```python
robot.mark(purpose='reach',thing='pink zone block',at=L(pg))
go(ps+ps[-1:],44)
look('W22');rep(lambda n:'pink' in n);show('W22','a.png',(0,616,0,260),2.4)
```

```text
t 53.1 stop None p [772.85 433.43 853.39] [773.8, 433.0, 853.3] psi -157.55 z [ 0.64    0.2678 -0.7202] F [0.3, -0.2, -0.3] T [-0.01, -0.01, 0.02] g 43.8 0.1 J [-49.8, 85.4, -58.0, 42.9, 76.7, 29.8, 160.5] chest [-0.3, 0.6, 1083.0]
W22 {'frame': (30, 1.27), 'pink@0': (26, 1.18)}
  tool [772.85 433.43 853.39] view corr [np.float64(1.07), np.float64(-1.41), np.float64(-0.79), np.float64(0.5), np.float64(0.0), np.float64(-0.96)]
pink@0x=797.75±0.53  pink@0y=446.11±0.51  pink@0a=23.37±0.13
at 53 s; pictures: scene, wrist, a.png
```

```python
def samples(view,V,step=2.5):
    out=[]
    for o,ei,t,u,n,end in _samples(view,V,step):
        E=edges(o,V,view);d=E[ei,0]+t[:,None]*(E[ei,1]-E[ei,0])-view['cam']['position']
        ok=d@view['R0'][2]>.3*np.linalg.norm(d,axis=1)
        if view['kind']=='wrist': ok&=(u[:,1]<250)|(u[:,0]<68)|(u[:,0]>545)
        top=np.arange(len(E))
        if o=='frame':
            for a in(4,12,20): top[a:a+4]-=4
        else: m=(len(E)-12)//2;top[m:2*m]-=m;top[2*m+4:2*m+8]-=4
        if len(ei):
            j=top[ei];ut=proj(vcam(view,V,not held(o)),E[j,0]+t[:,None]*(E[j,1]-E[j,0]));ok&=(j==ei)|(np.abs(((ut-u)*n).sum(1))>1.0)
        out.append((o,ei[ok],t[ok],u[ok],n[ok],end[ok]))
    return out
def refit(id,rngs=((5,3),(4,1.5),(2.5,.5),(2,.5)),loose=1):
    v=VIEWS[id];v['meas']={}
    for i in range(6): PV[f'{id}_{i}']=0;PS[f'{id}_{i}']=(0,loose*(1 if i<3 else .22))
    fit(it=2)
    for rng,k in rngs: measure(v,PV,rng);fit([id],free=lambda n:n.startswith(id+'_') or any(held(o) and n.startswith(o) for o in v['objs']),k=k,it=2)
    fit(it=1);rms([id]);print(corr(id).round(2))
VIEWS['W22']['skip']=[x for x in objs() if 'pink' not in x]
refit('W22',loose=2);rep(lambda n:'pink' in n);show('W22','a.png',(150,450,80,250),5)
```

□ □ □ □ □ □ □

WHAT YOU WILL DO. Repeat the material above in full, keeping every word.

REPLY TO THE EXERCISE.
```python
robot.mark(purpose='reach',thing='pink zone block',at=L(pg))
go(ps+ps[-1:],44)
look('W22');rep(lambda n:'pink' in n);show('W22','a.png',(0,616,0,260),2.4)
```

```text
t 53.1 stop None p [772.85 433.43 853.39] [773.8, 433.0, 853.3] psi -157.55 z [ 0.64    0.2678 -0.7202] F [0.3, -0.2, -0.3] T [-0.01, -0.01, 0.02] g 43.8 0.1 J [-49.8, 85.4, -58.0, 42.9, 76.7, 29.8, 160.5] chest [-0.3, 0.6, 1083.0]
W22 {'frame': (30, 1.27), 'pink@0': (26, 1.18)}
  tool [772.85 433.43 853.39] view corr [np.float64(1.07), np.float64(-1.41), np.float64(-0.79), np.float64(0.5), np.float64(0.0), np.float64(-0.96)]
pink@0x=797.75±0.53  pink@0y=446.11±0.51  pink@0a=23.37±0.13
at 53 s; pictures: scene, wrist, a.png
```

```python
def samples(view,V,step=2.5):
    out=[]
    for o,ei,t,u,n,end in _samples(view,V,step):
        E=edges(o,V,view);d=E[ei,0]+t[:,None]*(E[ei,1]-E[ei,0])-view['cam']['position']
        ok=d@view['R0'][2]>.3*np.linalg.norm(d,axis=1)
        if view['kind']=='wrist': ok&=(u[:,1]<250)|(u[:,0]<68)|(u[:,0]>545)
        top=np.arange(len(E))
        if o=='frame':
            for a in(4,12,20): top[a:a+4]-=4
        else: m=(len(E)-12)//2;top[m:2*m]-=m;top[2*m+4:2*m+8]-=4
        if len(ei):
            j=top[ei];ut=proj(vcam(view,V,not held(o)),E[j,0]+t[:,None]*(E[j,1]-E[j,0]));ok&=(j==ei)|(np.abs(((ut-u)*n).sum(1))>1.0)
        out.append((o,ei[ok],t[ok],u[ok],n[ok],end[ok]))
    return out
def refit(id,rngs=((5,3),(4,1.5),(2.5,.5),(2,.5)),loose=1):
    v=VIEWS[id];v['meas']={}
    for i in range(6): PV[f'{id}_{i}']=0;PS[f'{id}_{i}']=(0,loose*(1 if i<3 else .22))
    fit(it=2)
    for rng,k in rngs: measure(v,PV,rng);fit([id],free=lambda n:n.startswith(id+'_') or any(held(o) and n.startswith(o) for o in v['objs']),k=k,it=2)
    fit(it=1);rms([id]);print(corr(id).round(2))
VIEWS['W22']['skip']=[x for x in objs() if 'pink' not in x]
refit('W22',loose=2);rep(lambda n:'pink' in n);show('W22','a.png',(150,450,80,250),5)
```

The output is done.